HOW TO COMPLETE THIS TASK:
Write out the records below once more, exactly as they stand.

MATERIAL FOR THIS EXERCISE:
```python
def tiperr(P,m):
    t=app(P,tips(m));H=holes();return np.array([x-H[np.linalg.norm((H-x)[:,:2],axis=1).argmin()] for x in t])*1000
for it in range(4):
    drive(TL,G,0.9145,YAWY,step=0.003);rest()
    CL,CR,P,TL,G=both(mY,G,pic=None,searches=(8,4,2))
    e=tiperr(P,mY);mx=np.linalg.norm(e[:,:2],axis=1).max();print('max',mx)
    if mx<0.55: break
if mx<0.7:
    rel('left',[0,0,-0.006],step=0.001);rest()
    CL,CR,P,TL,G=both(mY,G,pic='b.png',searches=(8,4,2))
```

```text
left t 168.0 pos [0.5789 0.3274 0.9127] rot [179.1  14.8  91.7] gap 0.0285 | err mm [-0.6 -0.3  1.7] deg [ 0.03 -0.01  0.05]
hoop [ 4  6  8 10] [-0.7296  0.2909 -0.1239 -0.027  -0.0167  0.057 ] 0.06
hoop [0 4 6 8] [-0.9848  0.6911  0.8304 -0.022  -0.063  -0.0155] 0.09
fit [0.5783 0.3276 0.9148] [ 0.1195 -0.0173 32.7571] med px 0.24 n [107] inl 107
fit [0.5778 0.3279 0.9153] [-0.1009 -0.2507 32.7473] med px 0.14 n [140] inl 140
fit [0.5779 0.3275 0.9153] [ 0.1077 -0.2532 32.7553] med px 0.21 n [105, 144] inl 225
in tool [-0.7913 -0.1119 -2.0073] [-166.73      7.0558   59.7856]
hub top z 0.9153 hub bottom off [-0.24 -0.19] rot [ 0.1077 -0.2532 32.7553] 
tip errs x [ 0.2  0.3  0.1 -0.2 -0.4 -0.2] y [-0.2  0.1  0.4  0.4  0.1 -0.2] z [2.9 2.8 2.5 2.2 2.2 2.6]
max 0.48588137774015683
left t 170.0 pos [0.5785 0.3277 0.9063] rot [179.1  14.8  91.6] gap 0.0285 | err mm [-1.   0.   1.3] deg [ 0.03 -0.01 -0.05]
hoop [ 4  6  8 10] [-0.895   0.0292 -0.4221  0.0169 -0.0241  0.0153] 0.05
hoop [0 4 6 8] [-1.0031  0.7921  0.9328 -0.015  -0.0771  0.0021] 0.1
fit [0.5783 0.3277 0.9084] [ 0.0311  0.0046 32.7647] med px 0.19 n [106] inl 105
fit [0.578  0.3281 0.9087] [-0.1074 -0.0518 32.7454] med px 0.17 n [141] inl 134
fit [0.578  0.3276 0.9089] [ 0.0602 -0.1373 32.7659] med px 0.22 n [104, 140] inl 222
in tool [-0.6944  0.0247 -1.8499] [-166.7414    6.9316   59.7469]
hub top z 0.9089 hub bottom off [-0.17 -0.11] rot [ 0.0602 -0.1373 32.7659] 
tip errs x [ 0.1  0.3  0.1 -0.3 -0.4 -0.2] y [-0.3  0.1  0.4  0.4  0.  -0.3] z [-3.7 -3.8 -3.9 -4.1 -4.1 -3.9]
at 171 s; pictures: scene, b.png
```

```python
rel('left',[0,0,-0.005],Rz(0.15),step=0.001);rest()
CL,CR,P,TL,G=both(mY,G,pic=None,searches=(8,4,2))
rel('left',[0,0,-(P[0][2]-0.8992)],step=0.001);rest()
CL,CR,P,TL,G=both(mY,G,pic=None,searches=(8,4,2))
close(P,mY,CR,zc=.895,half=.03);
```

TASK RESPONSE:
```python
def tiperr(P,m):
    t=app(P,tips(m));H=holes();return np.array([x-H[np.linalg.norm((H-x)[:,:2],axis=1).argmin()] for x in t])*1000
for it in range(4):
    drive(TL,G,0.9145,YAWY,step=0.003);rest()
    CL,CR,P,TL,G=both(mY,G,pic=None,searches=(8,4,2))
    e=tiperr(P,mY);mx=np.linalg.norm(e[:,:2],axis=1).max();print('max',mx)
    if mx<0.55: break
if mx<0.7:
    rel('left',[0,0,-0.006],step=0.001);rest()
    CL,CR,P,TL,G=both(mY,G,pic='b.png',searches=(8,4,2))
```

```text
left t 168.0 pos [0.5789 0.3274 0.9127] rot [179.1  14.8  91.7] gap 0.0285 | err mm [-0.6 -0.3  1.7] deg [ 0.03 -0.01  0.05]
hoop [ 4  6  8 10] [-0.7296  0.2909 -0.1239 -0.027  -0.0167  0.057 ] 0.06
hoop [0 4 6 8] [-0.9848  0.6911  0.8304 -0.022  -0.063  -0.0155] 0.09
fit [0.5783 0.3276 0.9148] [ 0.1195 -0.0173 32.7571] med px 0.24 n [107] inl 107
fit [0.5778 0.3279 0.9153] [-0.1009 -0.2507 32.7473] med px 0.14 n [140] inl 140
fit [0.5779 0.3275 0.9153] [ 0.1077 -0.2532 32.7553] med px 0.21 n [105, 144] inl 225
in tool [-0.7913 -0.1119 -2.0073] [-166.73      7.0558   59.7856]
hub top z 0.9153 hub bottom off [-0.24 -0.19] rot [ 0.1077 -0.2532 32.7553] 
tip errs x [ 0.2  0.3  0.1 -0.2 -0.4 -0.2] y [-0.2  0.1  0.4  0.4  0.1 -0.2] z [2.9 2.8 2.5 2.2 2.2 2.6]
max 0.48588137774015683
left t 170.0 pos [0.5785 0.3277 0.9063] rot [179.1  14.8  91.6] gap 0.0285 | err mm [-1.   0.   1.3] deg [ 0.03 -0.01 -0.05]
hoop [ 4  6  8 10] [-0.895   0.0292 -0.4221  0.0169 -0.0241  0.0153] 0.05
hoop [0 4 6 8] [-1.0031  0.7921  0.9328 -0.015  -0.0771  0.0021] 0.1
fit [0.5783 0.3277 0.9084] [ 0.0311  0.0046 32.7647] med px 0.19 n [106] inl 105
fit [0.578  0.3281 0.9087] [-0.1074 -0.0518 32.7454] med px 0.17 n [141] inl 134
fit [0.578  0.3276 0.9089] [ 0.0602 -0.1373 32.7659] med px 0.22 n [104, 140] inl 222
in tool [-0.6944  0.0247 -1.8499] [-166.7414    6.9316   59.7469]
hub top z 0.9089 hub bottom off [-0.17 -0.11] rot [ 0.0602 -0.1373 32.7659] 
tip errs x [ 0.1  0.3  0.1 -0.3 -0.4 -0.2] y [-0.3  0.1  0.4  0.4  0.  -0.3] z [-3.7 -3.8 -3.9 -4.1 -4.1 -3.9]
at 171 s; pictures: scene, b.png
```

```python
rel('left',[0,0,-0.005],Rz(0.15),step=0.001);rest()
CL,CR,P,TL,G=both(mY,G,pic=None,searches=(8,4,2))
rel('left',[0,0,-(P[0][2]-0.8992)],step=0.001);rest()
CL,CR,P,TL,G=both(mY,G,pic=None,searches=(8,4,2))
close(P,mY,CR,zc=.895,half=.03);
```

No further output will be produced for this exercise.